Saturday, 13 January 2007
New York State Finger Lakes winter lake-effect events: event characteristics
Much of the current knowledge regarding lake-effect snow storms is associated with large water bodies, such as the Great Lakes and the Great Salt Lake. Snowfall events attributed to small lakes (fetch < 100km) have received less attention, although significant snowfall totals have been documented with these systems. This study uses data from the eleven winters (October – March) of 1995 through 2006 to examine lake-effect systems in the Finger Lake region of New York State (NYS) and the atmospheric environments favorable for their development. WSR-88D radar data from Binghamton, NY was used to identify 125 lake-effect events which contained quasi-stationary precipitation bands aligned with a major-axis of one or more of the Finger Lakes. The lake-effect events were classified into three main categories: Finger Lakes (36), Lake Ontario-enhanced (57), and synoptic-enhanced (15). In addition, 17 cases occurred which transitioned from one main category to another during the lake-effect systems evolution.

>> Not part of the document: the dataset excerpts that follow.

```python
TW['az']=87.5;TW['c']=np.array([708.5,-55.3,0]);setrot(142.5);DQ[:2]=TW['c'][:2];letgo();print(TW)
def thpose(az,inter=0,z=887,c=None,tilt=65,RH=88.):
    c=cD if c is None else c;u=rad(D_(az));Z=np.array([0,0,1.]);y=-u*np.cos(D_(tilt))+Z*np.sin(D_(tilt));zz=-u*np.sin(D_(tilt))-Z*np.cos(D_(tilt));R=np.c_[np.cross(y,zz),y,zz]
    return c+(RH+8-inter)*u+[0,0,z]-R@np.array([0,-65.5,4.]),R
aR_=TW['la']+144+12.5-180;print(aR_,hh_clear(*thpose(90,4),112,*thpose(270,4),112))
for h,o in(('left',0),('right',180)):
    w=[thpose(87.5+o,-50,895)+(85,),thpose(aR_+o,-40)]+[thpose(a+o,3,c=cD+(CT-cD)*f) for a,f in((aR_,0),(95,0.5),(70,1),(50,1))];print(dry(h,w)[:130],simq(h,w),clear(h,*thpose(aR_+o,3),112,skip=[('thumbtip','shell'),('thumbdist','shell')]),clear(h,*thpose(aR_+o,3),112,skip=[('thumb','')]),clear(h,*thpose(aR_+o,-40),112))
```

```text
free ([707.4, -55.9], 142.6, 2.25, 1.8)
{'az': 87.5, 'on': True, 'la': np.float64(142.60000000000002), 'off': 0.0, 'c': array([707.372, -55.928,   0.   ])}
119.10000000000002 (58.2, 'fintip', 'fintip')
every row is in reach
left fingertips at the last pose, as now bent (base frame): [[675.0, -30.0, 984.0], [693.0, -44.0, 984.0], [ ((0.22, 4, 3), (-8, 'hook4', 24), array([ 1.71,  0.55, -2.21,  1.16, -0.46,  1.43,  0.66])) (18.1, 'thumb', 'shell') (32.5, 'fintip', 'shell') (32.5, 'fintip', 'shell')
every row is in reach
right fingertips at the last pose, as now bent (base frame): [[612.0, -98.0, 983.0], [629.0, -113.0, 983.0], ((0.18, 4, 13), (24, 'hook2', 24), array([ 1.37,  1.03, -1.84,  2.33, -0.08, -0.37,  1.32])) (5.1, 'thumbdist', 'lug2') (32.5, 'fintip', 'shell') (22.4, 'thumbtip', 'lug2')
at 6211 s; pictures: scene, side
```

The frequency, duration, timing, and environmental conditions during the 125 events were examined. Lake-effect events were found to (a) have an average duration of 9.4 hours, with 75% of events lasting less than 14 hours, and (b) occur throughout the 6-month period. The largest frequency of events typically occurred in December, with an average of 3 events per year. October was shown to be the least active month averaging 1 event per year, with several of the identified events developing as lake-effect rain systems. Cayuga Lake, the second largest of the Finger Lakes, has the largest frequency of events during the winter. Analyses of lake-effect event onset and dissipation showed events predominantly began between 00 - 12 UTC in association with a trough or frontal passage and dissipated in the early evening as the linear precipitation bands transitioned into a field of widespread cellular convection. A comparison of NYS Finger Lakes events with the characteristics (e.g., timing and frequency) of Great Lakes lake-effect events will be presented.